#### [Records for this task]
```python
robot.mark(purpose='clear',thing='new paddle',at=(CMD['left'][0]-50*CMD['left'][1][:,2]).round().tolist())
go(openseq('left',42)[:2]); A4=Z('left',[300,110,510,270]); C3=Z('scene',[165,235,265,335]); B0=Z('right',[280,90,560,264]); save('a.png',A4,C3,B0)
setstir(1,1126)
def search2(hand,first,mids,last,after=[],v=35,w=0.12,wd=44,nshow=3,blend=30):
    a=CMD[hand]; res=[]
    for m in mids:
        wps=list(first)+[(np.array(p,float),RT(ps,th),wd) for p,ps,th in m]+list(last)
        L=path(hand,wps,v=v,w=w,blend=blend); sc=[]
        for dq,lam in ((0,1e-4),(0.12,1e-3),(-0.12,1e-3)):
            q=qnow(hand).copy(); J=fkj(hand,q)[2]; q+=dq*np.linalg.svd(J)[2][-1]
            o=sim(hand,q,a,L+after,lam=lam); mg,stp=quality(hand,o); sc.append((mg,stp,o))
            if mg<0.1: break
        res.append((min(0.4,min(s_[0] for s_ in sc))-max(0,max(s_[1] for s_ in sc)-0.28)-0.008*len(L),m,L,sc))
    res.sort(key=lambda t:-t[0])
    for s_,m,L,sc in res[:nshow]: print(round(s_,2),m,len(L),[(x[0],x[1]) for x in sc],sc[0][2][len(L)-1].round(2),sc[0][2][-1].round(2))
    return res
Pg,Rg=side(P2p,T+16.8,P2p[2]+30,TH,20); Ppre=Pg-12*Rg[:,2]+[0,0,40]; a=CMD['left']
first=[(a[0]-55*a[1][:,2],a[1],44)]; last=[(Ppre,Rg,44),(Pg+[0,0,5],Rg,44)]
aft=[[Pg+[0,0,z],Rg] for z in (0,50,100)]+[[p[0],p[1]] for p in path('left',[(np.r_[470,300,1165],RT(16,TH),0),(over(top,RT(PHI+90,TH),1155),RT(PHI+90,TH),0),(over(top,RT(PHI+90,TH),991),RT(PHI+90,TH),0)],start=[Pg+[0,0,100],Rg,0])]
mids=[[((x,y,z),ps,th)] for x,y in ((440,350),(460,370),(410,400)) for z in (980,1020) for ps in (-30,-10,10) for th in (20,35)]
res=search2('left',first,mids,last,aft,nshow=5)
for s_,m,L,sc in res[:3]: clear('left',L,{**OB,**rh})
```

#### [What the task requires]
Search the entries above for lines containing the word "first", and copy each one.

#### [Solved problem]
def search2(hand,first,mids,last,after=[],v=35,w=0.12,wd=44,nshow=3,blend=30):
        wps=list(first)+[(np.array(p,float),RT(ps,th),wd) for p,ps,th in m]+list(last)
first=[(a[0]-55*a[1][:,2],a[1],44)]; last=[(Ppre,Rg,44),(Pg+[0,0,5],Rg,44)]
res=search2('left',first,mids,last,aft,nshow=5)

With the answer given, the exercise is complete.